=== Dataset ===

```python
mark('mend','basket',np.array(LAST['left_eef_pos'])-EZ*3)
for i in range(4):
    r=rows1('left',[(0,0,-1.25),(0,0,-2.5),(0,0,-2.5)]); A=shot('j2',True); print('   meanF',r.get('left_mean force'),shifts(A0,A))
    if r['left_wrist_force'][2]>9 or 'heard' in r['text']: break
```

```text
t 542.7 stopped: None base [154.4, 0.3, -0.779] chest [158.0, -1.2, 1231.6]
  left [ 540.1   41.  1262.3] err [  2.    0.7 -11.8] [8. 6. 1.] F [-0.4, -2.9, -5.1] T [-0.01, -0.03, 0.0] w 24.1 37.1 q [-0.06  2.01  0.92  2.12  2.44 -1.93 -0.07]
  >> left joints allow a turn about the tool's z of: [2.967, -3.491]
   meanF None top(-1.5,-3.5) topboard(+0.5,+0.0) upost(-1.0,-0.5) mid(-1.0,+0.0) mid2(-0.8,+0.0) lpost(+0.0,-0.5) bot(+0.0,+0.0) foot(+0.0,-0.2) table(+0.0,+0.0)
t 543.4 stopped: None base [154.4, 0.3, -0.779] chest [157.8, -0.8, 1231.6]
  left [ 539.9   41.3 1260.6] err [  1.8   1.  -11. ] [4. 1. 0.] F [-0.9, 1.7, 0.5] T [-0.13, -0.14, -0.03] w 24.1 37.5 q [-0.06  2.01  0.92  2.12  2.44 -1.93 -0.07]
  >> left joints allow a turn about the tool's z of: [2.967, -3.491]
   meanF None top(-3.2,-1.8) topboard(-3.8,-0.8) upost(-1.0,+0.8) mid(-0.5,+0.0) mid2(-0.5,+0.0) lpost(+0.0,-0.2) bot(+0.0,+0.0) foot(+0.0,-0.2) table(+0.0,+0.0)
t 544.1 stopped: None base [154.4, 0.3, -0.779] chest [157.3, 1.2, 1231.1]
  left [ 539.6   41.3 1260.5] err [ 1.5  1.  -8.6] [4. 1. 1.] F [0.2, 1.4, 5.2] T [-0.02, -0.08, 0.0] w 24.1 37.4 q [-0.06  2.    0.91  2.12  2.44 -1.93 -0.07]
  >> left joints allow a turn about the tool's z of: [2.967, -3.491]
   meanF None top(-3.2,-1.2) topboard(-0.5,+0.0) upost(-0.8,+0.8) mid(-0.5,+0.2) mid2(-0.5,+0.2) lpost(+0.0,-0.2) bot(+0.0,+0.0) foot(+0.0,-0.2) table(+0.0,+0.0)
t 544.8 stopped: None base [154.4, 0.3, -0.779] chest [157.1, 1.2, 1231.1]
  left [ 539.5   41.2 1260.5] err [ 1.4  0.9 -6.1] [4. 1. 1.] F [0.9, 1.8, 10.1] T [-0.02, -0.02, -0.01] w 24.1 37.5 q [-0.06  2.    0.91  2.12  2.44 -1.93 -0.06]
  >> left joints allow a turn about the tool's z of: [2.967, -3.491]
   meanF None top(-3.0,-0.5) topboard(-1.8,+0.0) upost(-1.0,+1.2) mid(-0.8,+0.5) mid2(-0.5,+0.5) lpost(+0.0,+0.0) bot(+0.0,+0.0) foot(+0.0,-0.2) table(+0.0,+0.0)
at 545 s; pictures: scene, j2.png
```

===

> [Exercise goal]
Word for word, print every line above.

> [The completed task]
```python
mark('mend','basket',np.array(LAST['left_eef_pos'])-EZ*3)
for i in range(4):
    r=rows1('left',[(0,0,-1.25),(0,0,-2.5),(0,0,-2.5)]); A=shot('j2',True); print('   meanF',r.get('left_mean force'),shifts(A0,A))
    if r['left_wrist_force'][2]>9 or 'heard' in r['text']: break
```

```text
t 542.7 stopped: None base [154.4, 0.3, -0.779] chest [158.0, -1.2, 1231.6]
  left [ 540.1   41.  1262.3] err [  2.    0.7 -11.8] [8. 6. 1.] F [-0.4, -2.9, -5.1] T [-0.01, -0.03, 0.0] w 24.1 37.1 q [-0.06  2.01  0.92  2.12  2.44 -1.93 -0.07]
  >> left joints allow a turn about the tool's z of: [2.967, -3.491]
   meanF None top(-1.5,-3.5) topboard(+0.5,+0.0) upost(-1.0,-0.5) mid(-1.0,+0.0) mid2(-0.8,+0.0) lpost(+0.0,-0.5) bot(+0.0,+0.0) foot(+0.0,-0.2) table(+0.0,+0.0)
t 543.4 stopped: None base [154.4, 0.3, -0.779] chest [157.8, -0.8, 1231.6]
  left [ 539.9   41.3 1260.6] err [  1.8   1.  -11. ] [4. 1. 0.] F [-0.9, 1.7, 0.5] T [-0.13, -0.14, -0.03] w 24.1 37.5 q [-0.06  2.01  0.92  2.12  2.44 -1.93 -0.07]
  >> left joints allow a turn about the tool's z of: [2.967, -3.491]
   meanF None top(-3.2,-1.8) topboard(-3.8,-0.8) upost(-1.0,+0.8) mid(-0.5,+0.0) mid2(-0.5,+0.0) lpost(+0.0,-0.2) bot(+0.0,+0.0) foot(+0.0,-0.2) table(+0.0,+0.0)
t 544.1 stopped: None base [154.4, 0.3, -0.779] chest [157.3, 1.2, 1231.1]
  left [ 539.6   41.3 1260.5] err [ 1.5  1.  -8.6] [4. 1. 1.] F [0.2, 1.4, 5.2] T [-0.02, -0.08, 0.0] w 24.1 37.4 q [-0.06  2.    0.91  2.12  2.44 -1.93 -0.07]
  >> left joints allow a turn about the tool's z of: [2.967, -3.491]
   meanF None top(-3.2,-1.2) topboard(-0.5,+0.0) upost(-0.8,+0.8) mid(-0.5,+0.2) mid2(-0.5,+0.2) lpost(+0.0,-0.2) bot(+0.0,+0.0) foot(+0.0,-0.2) table(+0.0,+0.0)
t 544.8 stopped: None base [154.4, 0.3, -0.779] chest [157.1, 1.2, 1231.1]
  left [ 539.5   41.2 1260.5] err [ 1.4  0.9 -6.1] [4. 1. 1.] F [0.9, 1.8, 10.1] T [-0.02, -0.02, -0.01] w 24.1 37.5 q [-0.06  2.    0.91  2.12  2.44 -1.93 -0.06]
  >> left joints allow a turn about the tool's z of: [2.967, -3.491]
   meanF None top(-3.0,-0.5) topboard(-1.8,+0.0) upost(-1.0,+1.2) mid(-0.8,+0.5) mid2(-0.5,+0.5) lpost(+0.0,+0.0) bot(+0.0,+0.0) foot(+0.0,-0.2) table(+0.0,+0.0)
at 545 s; pictures: scene, j2.png
```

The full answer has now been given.